The people in the grip of this Islamism are not unintelligent about its workings even as they ignore its impact on the peace in their region.
"We need an umbrella," said Mona Mahmoud, 40, Jihan's older sister. "In the 60's, Arabism was the umbrella. We had a cause. Now we lack an umbrella. We feel lost in space. We need to be affiliated to something. Usually in our part of the world, because of what religion means to us, we immediately resort to it."And the pundits of the region see clearly enough that Arab pride has been consistently damaged by western meddling and do not seem alarmed at the price that present regimes will pay for the restoration of dignity:
"The losers are going to be the Arab regimes, U.S.A. and Israel", said Dr. Fares Braizat of the Center for Strategic Studies at the University of Jordan. "The secular resistance movements are gone. Now there are the Islamists coming in. So the new nationalism is going to be religious nationalism, and one of the main reasons is dignity. People want their dignity back."The only Arabs Bush ever dignified were the princes who would sell him oil. I think $70 per barrel does not begin to account for the real price we will pay for that oil.

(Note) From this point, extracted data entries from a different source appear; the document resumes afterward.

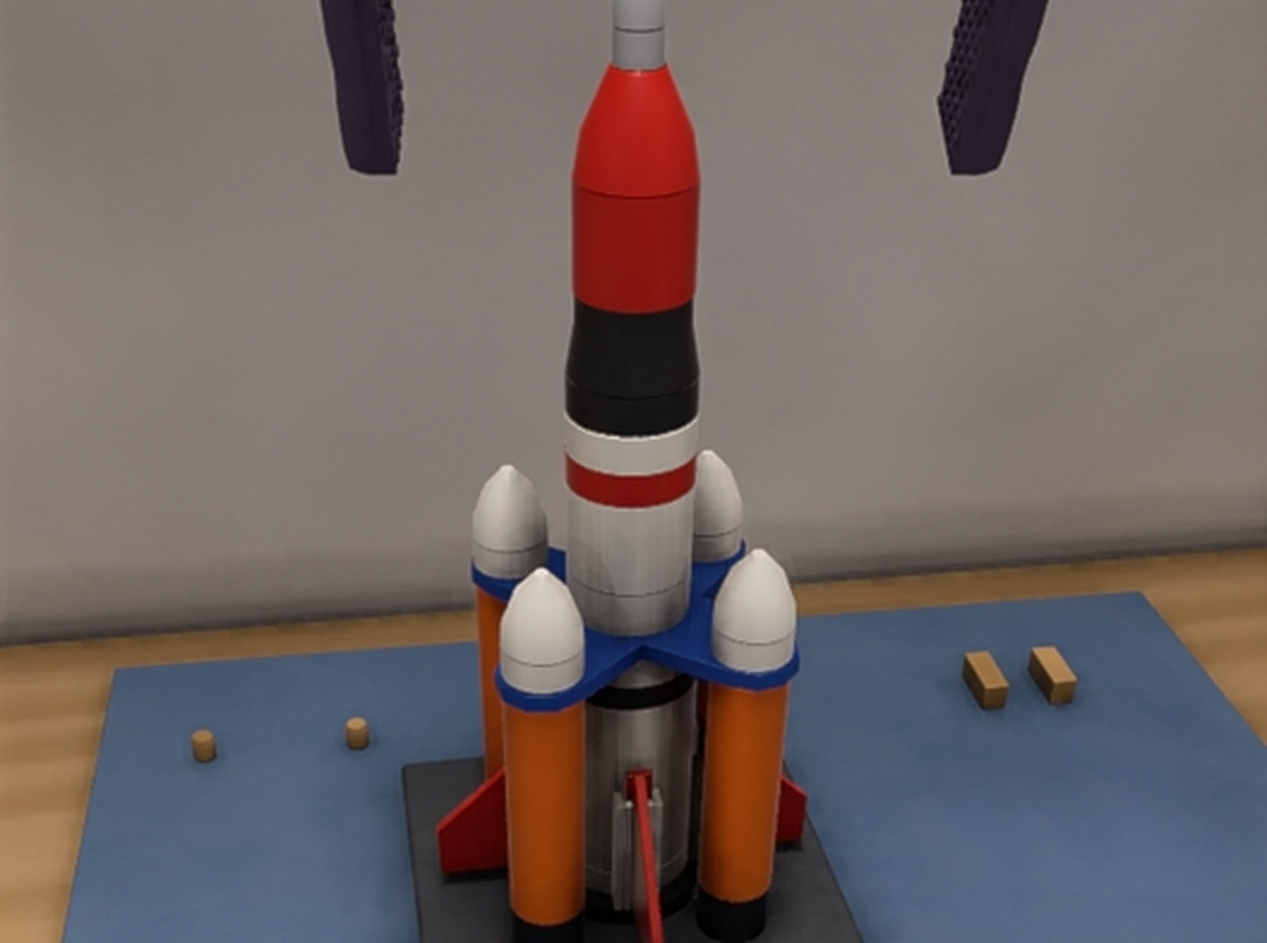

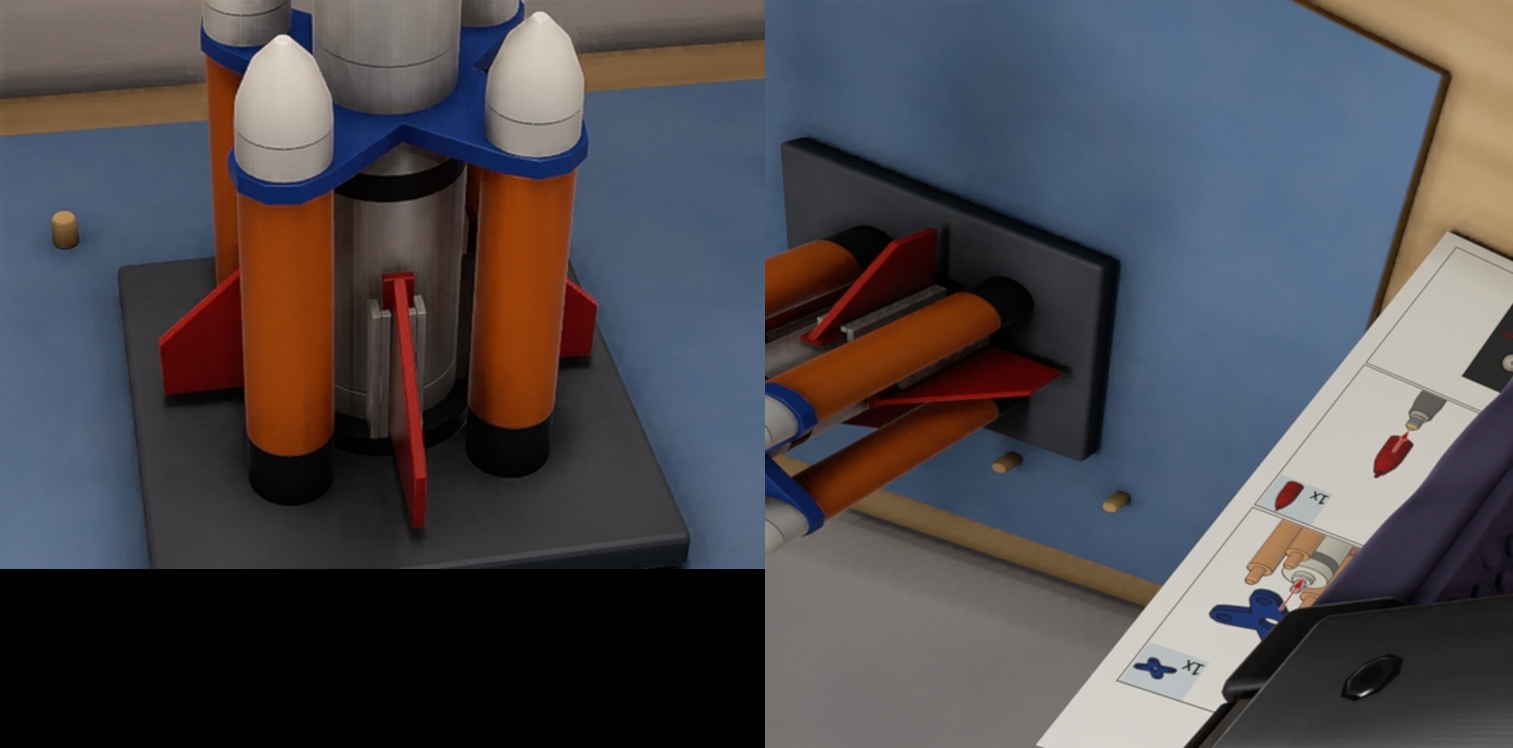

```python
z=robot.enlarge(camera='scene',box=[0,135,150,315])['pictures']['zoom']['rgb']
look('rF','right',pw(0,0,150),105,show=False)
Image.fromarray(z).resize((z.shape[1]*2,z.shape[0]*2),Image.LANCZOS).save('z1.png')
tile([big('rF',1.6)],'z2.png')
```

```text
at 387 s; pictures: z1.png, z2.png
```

Beware Arab pride, it is so thick it could cut you with a knife.
This was a bit of "wisdom" I have always considered unacceptable for posting because, like all generalizations, it is wrong in some ways. It could be read as inflamatory and even cowardly. But if, by speaking in their own language, it would give my crusading neocon administration a clue about the way they are stomping on the sensitivities of the hearts and minds they so desperately need to win, it is worth risking the ways it can be misread. It is politically incorrect but then our present course in world politics is in even more dire need of correction.
We Americans have our pride too of course. And the wanton destruction visited on us by al-Qaida in 2001 damaged that pride. Now, does anyone see how productive and beneficial our measures to restore pride have been? Where the hell is the world going, folks? [clue: the answer was in the question.]